How can a stock market come back from a 600+ point decline in just a few hours if one considers that the cause of such loss -the downgrade of the U.S. debt rating- has not been dealt with? It simply boggles the mind, doesn’t it? The United States credit rating was lowered from AAA to AA+ by Standard & Poors, a rating agency that is paid by the banks to evaluate financial products and which is in part responsible for the current financial catastrophe. Together with Moody’s, S&P was created the by the banking system to carry out “independent” evaluations of financial products as well as credit confidence on institutions, state and local governments and of course whole nations.

According to Bloomberg, Stocks came back from a loss of $ 1 trillion after S&P downgraded the U.S. credit rating last Friday evening. The results of the downgrade were not felt until Monday, when the Markets opened all over the world. The S&P index sank about 11 percent and the stock market lost 648 points or more than 6 percent. But just 24 hours later, everything was different. “The MSCI All-Country World Index rose 2.1 percent for its biggest gain of the year”, says Bloomberg. “The index started the U.S. session valued at about 12.1 times profits, down from 21 in 1995..The MSCI Emerging Markets Index pared today’s drop to 2.2 percent after tumbling as much as 4.4 percent.”

Stocks Rally? What Rally?

In the Stock Market, the Dow Jones climbed almost 430 or 4 percent, failing to completely recover from the recent loss. The stocks experienced the 1oth more significant gain in its history. Can you believe it? In the middle of a Depression, the stocks rally the much?

Meanwhile, in the S&P, shares got to the front of the line due to the numerically significant gains. In total, they accumulated some 8.2 percent all together. This is the biggest rally since May 2009, which meant a complete recovery from Monday’s low. Bank of America Corp., which is now being sued by AIG for fraud, managed to gain 17 percent while other players like Hartford Financial Services got back 16 percent.

Of course the main stream media is giving all credit to the Federal Reserve, due to its announcement that it intends to “boost” the economy by injecting worthless cash into it. The FED’s head, Ben Bernanke and his aides came out to try to calm the demise a bit, although not everyone at the FED agreed with the move to bring along a new quantitative easing move. Three members from the policy committee dissented and instead called for maintaining interest rates low for a longer period of time.
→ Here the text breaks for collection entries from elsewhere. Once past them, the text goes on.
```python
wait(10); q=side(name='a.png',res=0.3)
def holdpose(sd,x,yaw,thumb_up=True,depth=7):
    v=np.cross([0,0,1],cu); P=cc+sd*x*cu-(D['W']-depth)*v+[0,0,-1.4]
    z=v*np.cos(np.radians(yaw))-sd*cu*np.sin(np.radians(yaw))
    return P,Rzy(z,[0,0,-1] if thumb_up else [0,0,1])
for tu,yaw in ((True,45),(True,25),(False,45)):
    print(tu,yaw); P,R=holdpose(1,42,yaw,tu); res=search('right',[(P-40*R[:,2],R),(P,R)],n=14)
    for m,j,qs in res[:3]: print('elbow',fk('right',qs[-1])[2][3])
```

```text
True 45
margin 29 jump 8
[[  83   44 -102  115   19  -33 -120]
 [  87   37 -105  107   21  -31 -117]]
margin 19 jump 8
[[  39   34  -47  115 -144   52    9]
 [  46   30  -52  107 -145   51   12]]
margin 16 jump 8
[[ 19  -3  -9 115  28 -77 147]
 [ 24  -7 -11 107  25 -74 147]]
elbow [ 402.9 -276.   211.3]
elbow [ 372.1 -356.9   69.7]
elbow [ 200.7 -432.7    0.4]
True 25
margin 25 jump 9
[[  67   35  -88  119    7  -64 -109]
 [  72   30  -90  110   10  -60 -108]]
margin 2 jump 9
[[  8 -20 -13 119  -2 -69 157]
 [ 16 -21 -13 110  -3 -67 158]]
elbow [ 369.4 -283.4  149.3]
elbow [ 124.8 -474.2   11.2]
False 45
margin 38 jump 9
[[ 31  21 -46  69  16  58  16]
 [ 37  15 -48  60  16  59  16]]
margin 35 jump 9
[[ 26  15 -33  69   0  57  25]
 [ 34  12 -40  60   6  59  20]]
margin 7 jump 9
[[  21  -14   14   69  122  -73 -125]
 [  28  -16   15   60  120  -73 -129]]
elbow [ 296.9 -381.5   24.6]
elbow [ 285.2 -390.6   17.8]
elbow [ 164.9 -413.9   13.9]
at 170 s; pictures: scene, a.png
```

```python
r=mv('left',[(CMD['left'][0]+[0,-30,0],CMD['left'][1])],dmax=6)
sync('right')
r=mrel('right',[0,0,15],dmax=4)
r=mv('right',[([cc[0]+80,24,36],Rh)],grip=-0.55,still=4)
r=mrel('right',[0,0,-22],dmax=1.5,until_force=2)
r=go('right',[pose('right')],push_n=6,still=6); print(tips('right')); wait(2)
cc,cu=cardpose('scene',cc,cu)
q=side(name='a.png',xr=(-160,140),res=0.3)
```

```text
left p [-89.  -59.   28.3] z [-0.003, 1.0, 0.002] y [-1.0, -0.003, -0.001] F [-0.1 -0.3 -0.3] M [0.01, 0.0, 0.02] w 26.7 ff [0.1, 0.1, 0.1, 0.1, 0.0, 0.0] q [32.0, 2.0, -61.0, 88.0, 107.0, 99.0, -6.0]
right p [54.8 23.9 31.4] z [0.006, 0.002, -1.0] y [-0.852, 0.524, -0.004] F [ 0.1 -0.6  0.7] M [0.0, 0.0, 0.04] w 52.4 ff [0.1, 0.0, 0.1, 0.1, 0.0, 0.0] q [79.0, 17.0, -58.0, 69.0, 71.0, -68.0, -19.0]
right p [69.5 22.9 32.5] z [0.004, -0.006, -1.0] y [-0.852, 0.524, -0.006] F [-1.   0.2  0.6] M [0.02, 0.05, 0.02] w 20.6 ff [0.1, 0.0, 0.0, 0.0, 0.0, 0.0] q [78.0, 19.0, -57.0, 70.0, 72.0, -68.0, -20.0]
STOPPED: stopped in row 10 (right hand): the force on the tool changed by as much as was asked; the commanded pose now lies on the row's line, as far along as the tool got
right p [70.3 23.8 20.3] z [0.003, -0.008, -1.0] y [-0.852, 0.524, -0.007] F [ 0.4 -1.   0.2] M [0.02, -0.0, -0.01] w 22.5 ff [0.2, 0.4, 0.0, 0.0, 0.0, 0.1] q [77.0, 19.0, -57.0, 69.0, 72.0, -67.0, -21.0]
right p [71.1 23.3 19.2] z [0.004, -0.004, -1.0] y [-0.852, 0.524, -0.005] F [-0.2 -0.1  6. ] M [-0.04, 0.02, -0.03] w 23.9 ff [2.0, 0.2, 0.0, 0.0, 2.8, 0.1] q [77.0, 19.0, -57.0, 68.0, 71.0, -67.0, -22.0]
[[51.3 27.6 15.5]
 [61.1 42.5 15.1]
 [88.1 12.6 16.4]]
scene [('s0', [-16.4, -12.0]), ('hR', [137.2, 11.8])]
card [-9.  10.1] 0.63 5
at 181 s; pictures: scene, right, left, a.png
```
As the docu-film “The Inside Job” impeccably exposes, there is very little that can’t be done when someone or something has the power to create money out of thin air, create rating agencies, control those agencies to give AAA ratings to whatever they choose and electronically manipulate the financial stock and bond markets whenever it’s convenient in order to perpetuate the fraudulent debt-based system the world has worked under since 1913.

False Policy Changes

The best way to perpetuate the above cited financial system is to have the available tool continuously reinforce the falsehood of the Central Bank sponsored plans. So, Moody’s has come out to praise the FED’s move to maintain the interest rates at a quarter of a percent in order to bolster the downturn. It’s a  “major policy change,” said Augustine Faucher, director of macroeconomics at Moody’s. “By providing a more explicit time line for raising rates, the Fed is telling markets it is concerned about recent economic weakness and the potential for a near-term contraction, and is dedicated to spurring stronger economic growth,” Faucher added.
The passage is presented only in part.